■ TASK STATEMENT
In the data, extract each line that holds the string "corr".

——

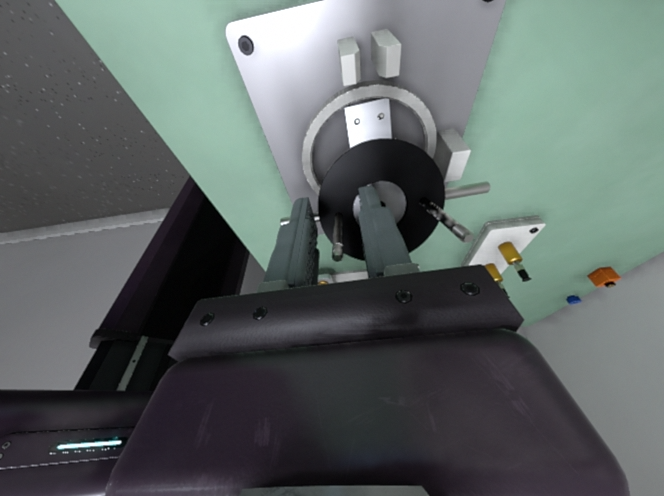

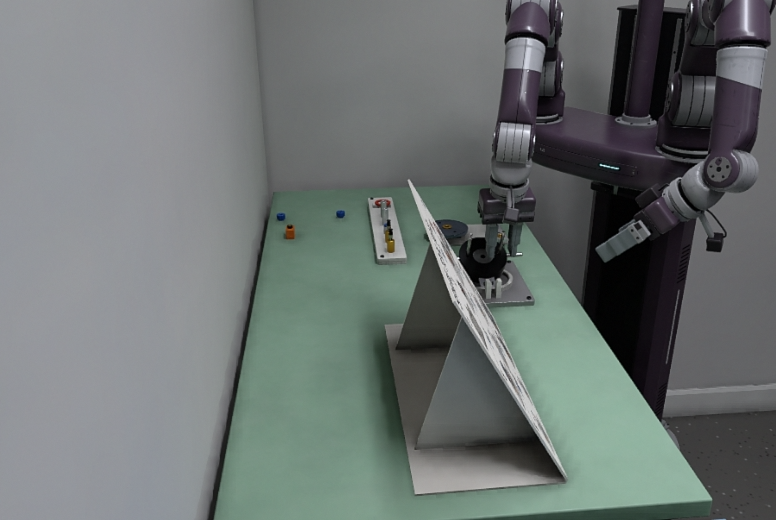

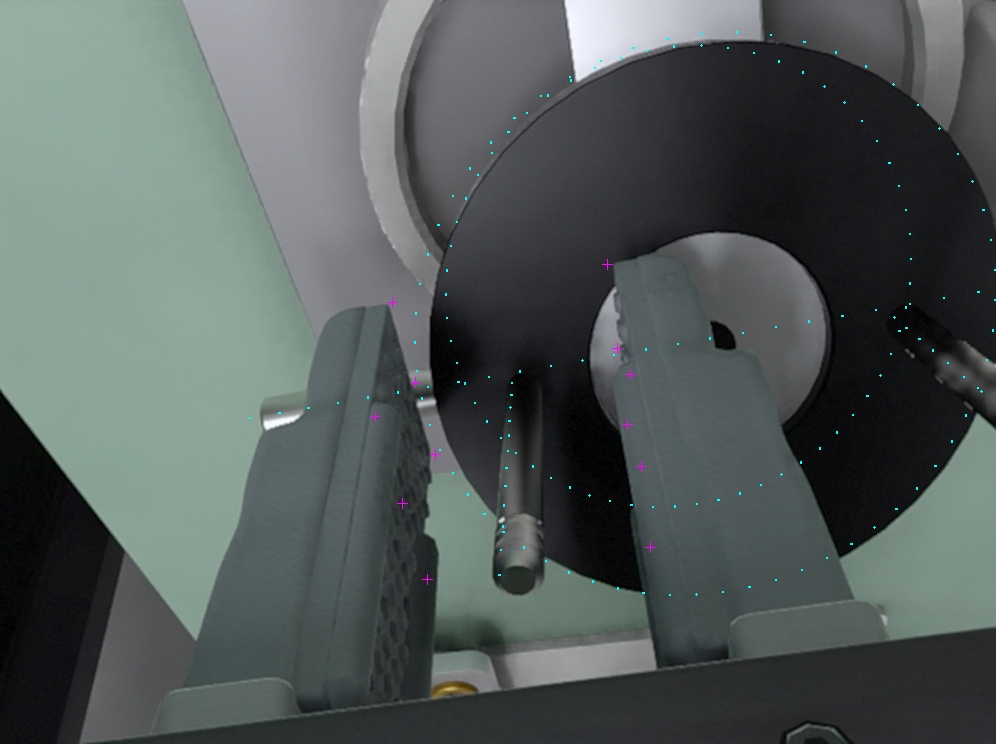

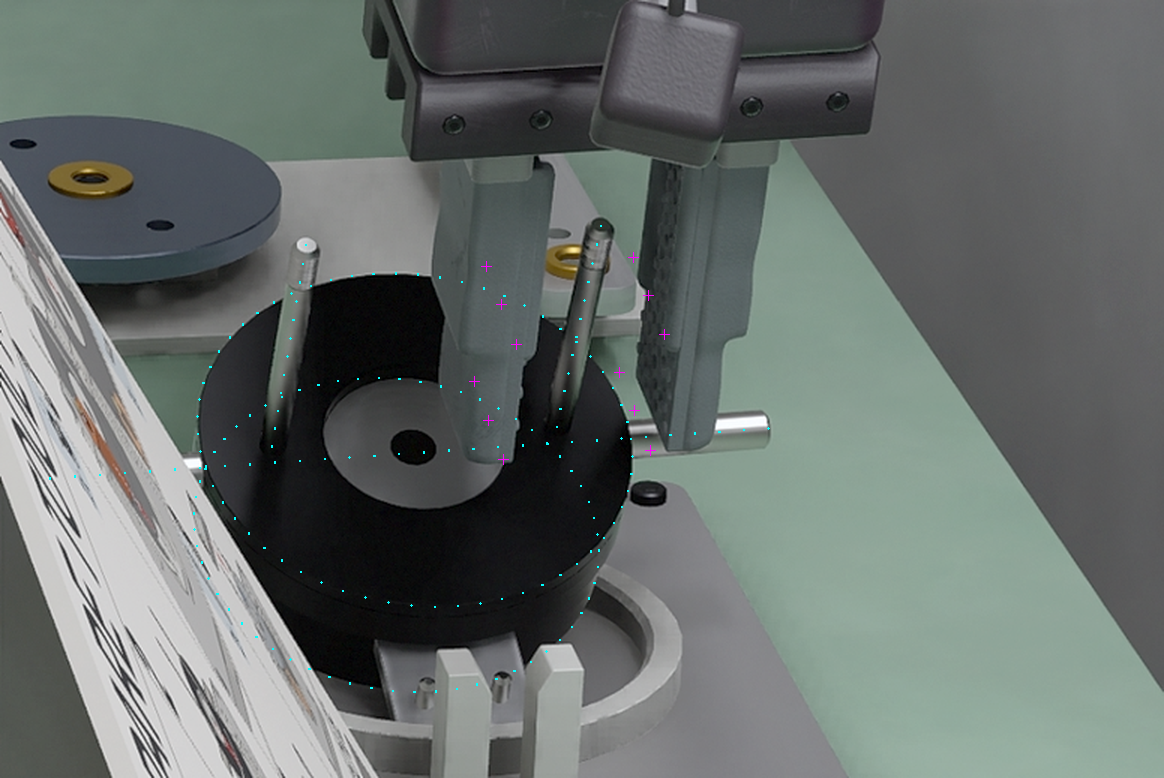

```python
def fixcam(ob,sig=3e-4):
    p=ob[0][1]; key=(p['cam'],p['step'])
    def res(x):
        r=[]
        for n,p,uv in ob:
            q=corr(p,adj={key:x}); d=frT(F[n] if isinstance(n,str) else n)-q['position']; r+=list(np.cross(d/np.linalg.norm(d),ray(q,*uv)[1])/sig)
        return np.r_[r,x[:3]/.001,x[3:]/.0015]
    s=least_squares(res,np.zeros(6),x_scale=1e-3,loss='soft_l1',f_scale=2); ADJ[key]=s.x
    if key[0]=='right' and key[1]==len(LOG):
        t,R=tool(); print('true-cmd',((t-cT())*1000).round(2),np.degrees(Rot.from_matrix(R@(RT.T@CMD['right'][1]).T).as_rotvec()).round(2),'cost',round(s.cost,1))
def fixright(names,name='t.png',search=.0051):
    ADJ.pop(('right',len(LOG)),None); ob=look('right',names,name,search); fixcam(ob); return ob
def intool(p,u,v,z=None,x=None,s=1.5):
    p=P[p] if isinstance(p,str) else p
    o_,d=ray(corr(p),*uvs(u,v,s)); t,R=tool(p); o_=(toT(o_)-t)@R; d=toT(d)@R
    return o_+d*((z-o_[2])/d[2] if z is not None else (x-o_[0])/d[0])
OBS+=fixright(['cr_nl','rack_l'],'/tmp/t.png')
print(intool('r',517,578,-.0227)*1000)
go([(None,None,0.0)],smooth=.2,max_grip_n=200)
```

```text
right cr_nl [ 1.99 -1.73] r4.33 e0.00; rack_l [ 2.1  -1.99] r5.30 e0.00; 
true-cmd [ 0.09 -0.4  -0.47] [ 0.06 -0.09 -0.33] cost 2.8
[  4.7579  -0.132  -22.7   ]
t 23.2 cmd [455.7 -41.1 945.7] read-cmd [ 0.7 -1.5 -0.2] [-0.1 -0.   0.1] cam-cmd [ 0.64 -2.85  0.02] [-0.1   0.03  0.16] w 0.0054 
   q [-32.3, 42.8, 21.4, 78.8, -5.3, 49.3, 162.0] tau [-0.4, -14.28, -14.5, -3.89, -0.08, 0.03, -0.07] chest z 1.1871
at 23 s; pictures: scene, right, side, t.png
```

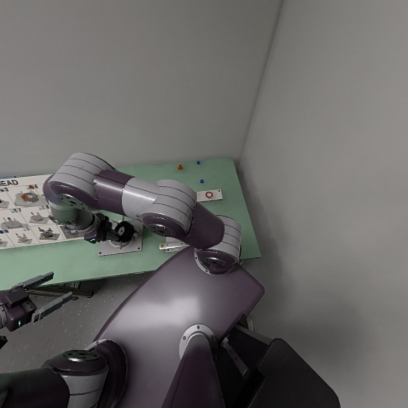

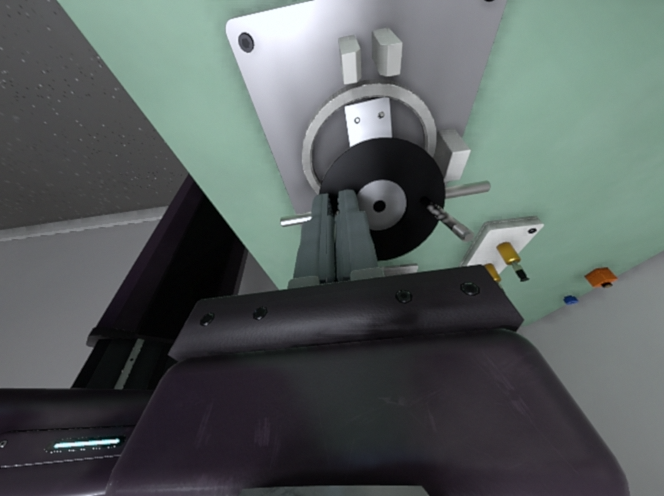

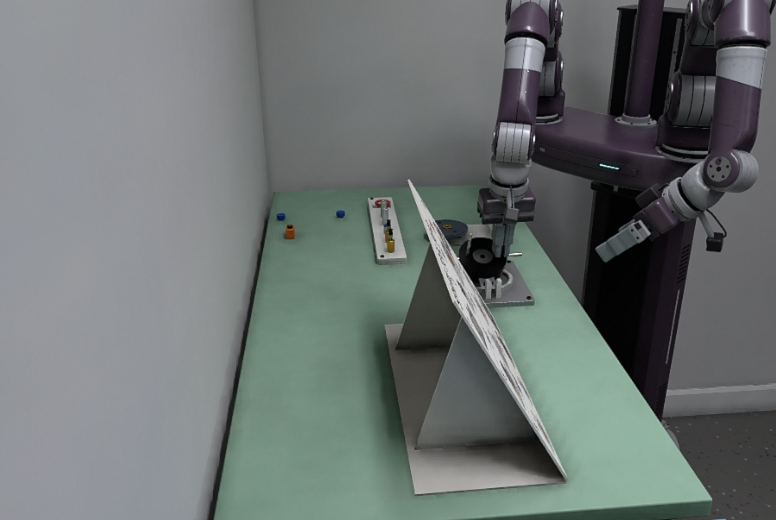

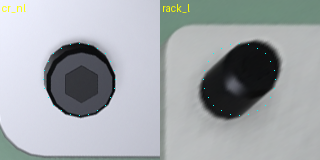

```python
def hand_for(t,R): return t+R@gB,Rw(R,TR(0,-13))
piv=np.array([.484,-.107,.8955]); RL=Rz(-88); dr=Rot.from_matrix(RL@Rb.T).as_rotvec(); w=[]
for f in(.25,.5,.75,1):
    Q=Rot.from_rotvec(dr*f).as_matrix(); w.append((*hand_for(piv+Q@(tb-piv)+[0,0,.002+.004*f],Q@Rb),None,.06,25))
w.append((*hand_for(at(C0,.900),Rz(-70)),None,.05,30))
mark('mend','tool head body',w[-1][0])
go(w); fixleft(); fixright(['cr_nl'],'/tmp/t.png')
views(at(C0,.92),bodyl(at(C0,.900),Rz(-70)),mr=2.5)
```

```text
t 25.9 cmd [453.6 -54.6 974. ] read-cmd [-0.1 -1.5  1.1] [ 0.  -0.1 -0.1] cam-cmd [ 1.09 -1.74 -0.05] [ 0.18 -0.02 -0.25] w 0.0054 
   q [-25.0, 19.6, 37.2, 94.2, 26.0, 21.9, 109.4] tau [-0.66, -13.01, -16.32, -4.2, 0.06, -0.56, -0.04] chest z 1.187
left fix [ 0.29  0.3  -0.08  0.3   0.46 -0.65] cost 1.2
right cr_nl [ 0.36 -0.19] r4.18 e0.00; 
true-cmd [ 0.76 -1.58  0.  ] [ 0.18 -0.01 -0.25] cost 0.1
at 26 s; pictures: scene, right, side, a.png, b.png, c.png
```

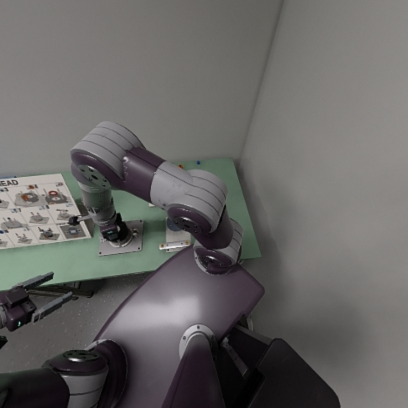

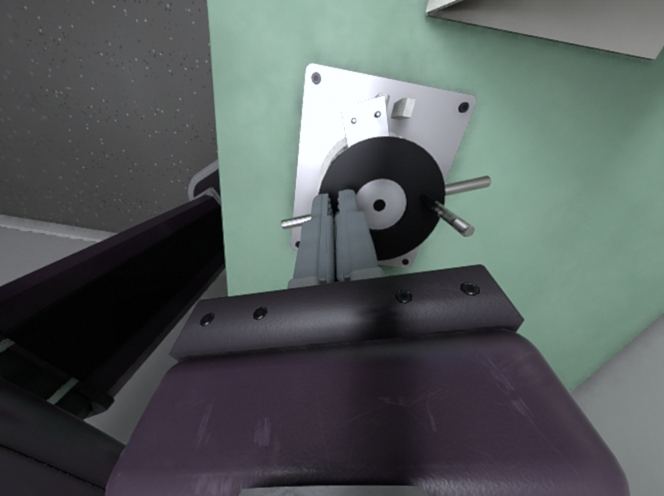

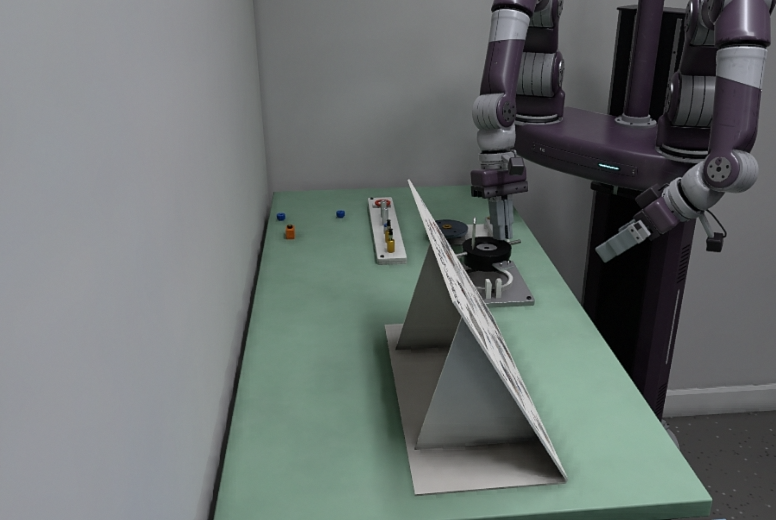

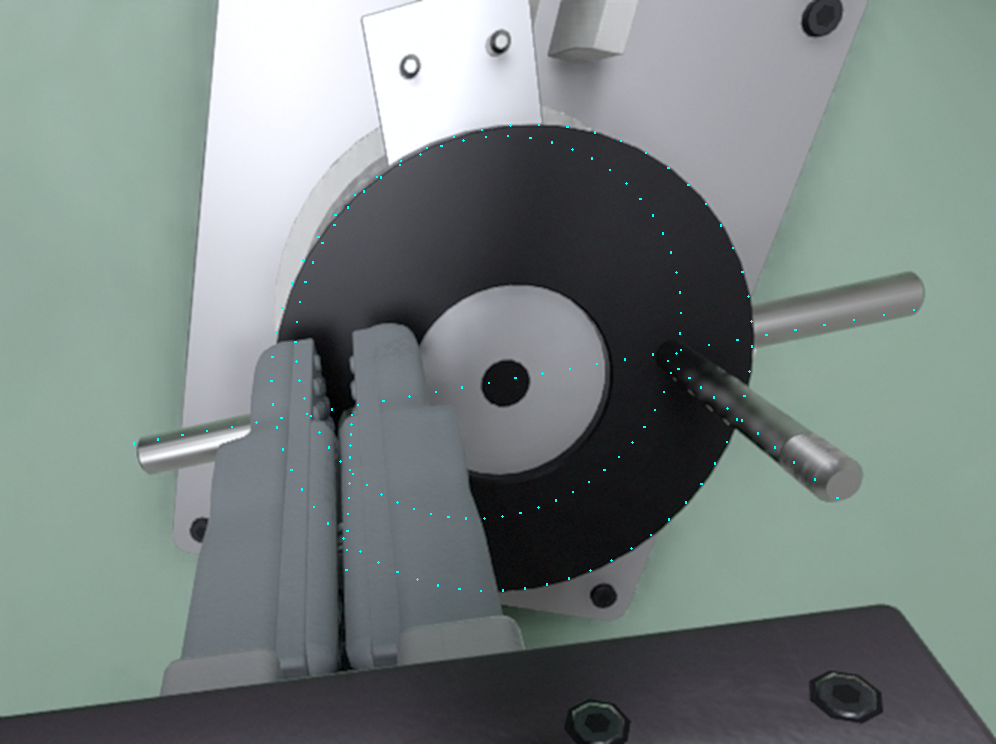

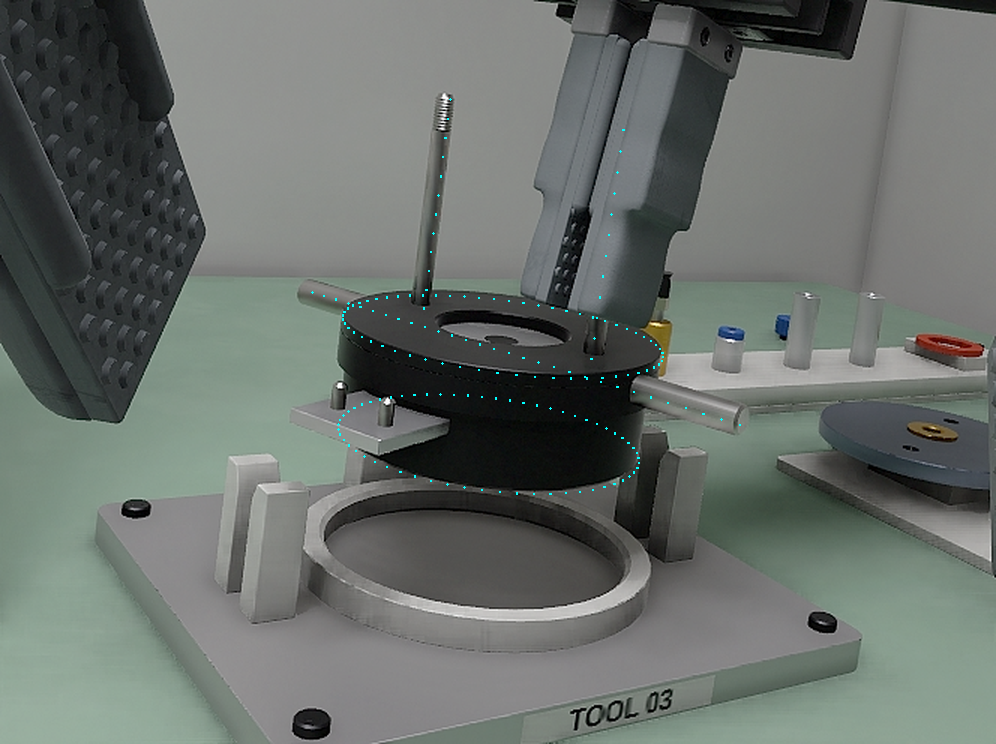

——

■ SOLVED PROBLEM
            q=corr(p,adj={key:x}); d=frT(F[n] if isinstance(n,str) else n)-q['position']; r+=list(np.cross(d/np.linalg.norm(d),ray(q,*uv)[1])/sig)
    o_,d=ray(corr(p),*uvs(u,v,s)); t,R=tool(p); o_=(toT(o_)-t)@R; d=toT(d)@R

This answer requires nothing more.